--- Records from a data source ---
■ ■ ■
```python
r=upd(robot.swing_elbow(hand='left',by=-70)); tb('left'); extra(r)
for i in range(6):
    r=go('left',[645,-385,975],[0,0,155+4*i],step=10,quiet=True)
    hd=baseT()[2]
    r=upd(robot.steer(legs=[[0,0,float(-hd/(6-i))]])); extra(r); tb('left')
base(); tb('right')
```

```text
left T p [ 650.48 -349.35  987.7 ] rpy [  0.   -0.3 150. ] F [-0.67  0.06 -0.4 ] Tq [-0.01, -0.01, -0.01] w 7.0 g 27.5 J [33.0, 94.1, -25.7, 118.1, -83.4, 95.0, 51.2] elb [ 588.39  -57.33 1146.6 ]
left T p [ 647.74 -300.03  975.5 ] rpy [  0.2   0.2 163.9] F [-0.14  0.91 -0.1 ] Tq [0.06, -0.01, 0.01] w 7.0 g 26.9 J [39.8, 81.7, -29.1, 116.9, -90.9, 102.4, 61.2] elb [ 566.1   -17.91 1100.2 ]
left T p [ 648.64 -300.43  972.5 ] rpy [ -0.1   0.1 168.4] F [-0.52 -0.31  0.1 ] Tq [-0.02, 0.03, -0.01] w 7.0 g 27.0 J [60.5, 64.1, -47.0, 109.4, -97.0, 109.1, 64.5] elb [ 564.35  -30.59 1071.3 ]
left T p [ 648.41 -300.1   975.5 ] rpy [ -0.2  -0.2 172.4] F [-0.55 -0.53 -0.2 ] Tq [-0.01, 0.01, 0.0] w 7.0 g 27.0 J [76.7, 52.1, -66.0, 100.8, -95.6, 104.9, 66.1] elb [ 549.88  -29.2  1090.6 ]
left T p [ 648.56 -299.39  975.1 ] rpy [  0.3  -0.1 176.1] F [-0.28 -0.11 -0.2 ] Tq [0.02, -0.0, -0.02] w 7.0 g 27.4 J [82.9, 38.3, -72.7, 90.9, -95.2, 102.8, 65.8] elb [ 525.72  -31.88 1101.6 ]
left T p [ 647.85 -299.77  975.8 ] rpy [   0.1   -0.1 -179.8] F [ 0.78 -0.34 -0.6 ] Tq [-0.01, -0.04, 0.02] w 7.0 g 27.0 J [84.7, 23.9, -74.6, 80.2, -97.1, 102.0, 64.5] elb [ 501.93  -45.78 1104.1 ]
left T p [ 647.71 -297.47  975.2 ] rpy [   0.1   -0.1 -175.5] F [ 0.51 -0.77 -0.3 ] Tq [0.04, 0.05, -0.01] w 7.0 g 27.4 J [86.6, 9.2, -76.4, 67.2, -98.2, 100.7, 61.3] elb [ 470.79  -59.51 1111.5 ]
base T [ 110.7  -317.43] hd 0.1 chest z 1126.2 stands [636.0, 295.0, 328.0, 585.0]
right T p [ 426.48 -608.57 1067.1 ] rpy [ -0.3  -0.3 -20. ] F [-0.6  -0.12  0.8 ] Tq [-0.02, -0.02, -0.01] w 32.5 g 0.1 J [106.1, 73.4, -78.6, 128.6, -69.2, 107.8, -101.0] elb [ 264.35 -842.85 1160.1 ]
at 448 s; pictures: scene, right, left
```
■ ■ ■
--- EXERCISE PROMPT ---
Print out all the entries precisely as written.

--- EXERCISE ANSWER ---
```python
r=upd(robot.swing_elbow(hand='left',by=-70)); tb('left'); extra(r)
for i in range(6):
    r=go('left',[645,-385,975],[0,0,155+4*i],step=10,quiet=True)
    hd=baseT()[2]
    r=upd(robot.steer(legs=[[0,0,float(-hd/(6-i))]])); extra(r); tb('left')
base(); tb('right')
```

```text
left T p [ 650.48 -349.35  987.7 ] rpy [  0.   -0.3 150. ] F [-0.67  0.06 -0.4 ] Tq [-0.01, -0.01, -0.01] w 7.0 g 27.5 J [33.0, 94.1, -25.7, 118.1, -83.4, 95.0, 51.2] elb [ 588.39  -57.33 1146.6 ]
left T p [ 647.74 -300.03  975.5 ] rpy [  0.2   0.2 163.9] F [-0.14  0.91 -0.1 ] Tq [0.06, -0.01, 0.01] w 7.0 g 26.9 J [39.8, 81.7, -29.1, 116.9, -90.9, 102.4, 61.2] elb [ 566.1   -17.91 1100.2 ]
left T p [ 648.64 -300.43  972.5 ] rpy [ -0.1   0.1 168.4] F [-0.52 -0.31  0.1 ] Tq [-0.02, 0.03, -0.01] w 7.0 g 27.0 J [60.5, 64.1, -47.0, 109.4, -97.0, 109.1, 64.5] elb [ 564.35  -30.59 1071.3 ]
left T p [ 648.41 -300.1   975.5 ] rpy [ -0.2  -0.2 172.4] F [-0.55 -0.53 -0.2 ] Tq [-0.01, 0.01, 0.0] w 7.0 g 27.0 J [76.7, 52.1, -66.0, 100.8, -95.6, 104.9, 66.1] elb [ 549.88  -29.2  1090.6 ]
left T p [ 648.56 -299.39  975.1 ] rpy [  0.3  -0.1 176.1] F [-0.28 -0.11 -0.2 ] Tq [0.02, -0.0, -0.02] w 7.0 g 27.4 J [82.9, 38.3, -72.7, 90.9, -95.2, 102.8, 65.8] elb [ 525.72  -31.88 1101.6 ]
left T p [ 647.85 -299.77  975.8 ] rpy [   0.1   -0.1 -179.8] F [ 0.78 -0.34 -0.6 ] Tq [-0.01, -0.04, 0.02] w 7.0 g 27.0 J [84.7, 23.9, -74.6, 80.2, -97.1, 102.0, 64.5] elb [ 501.93  -45.78 1104.1 ]
left T p [ 647.71 -297.47  975.2 ] rpy [   0.1   -0.1 -175.5] F [ 0.51 -0.77 -0.3 ] Tq [0.04, 0.05, -0.01] w 7.0 g 27.4 J [86.6, 9.2, -76.4, 67.2, -98.2, 100.7, 61.3] elb [ 470.79  -59.51 1111.5 ]
base T [ 110.7  -317.43] hd 0.1 chest z 1126.2 stands [636.0, 295.0, 328.0, 585.0]
right T p [ 426.48 -608.57 1067.1 ] rpy [ -0.3  -0.3 -20. ] F [-0.6  -0.12  0.8 ] Tq [-0.02, -0.02, -0.01] w 32.5 g 0.1 J [106.1, 73.4, -78.6, 128.6, -69.2, 107.8, -101.0] elb [ 264.35 -842.85 1160.1 ]
at 448 s; pictures: scene, right, left
```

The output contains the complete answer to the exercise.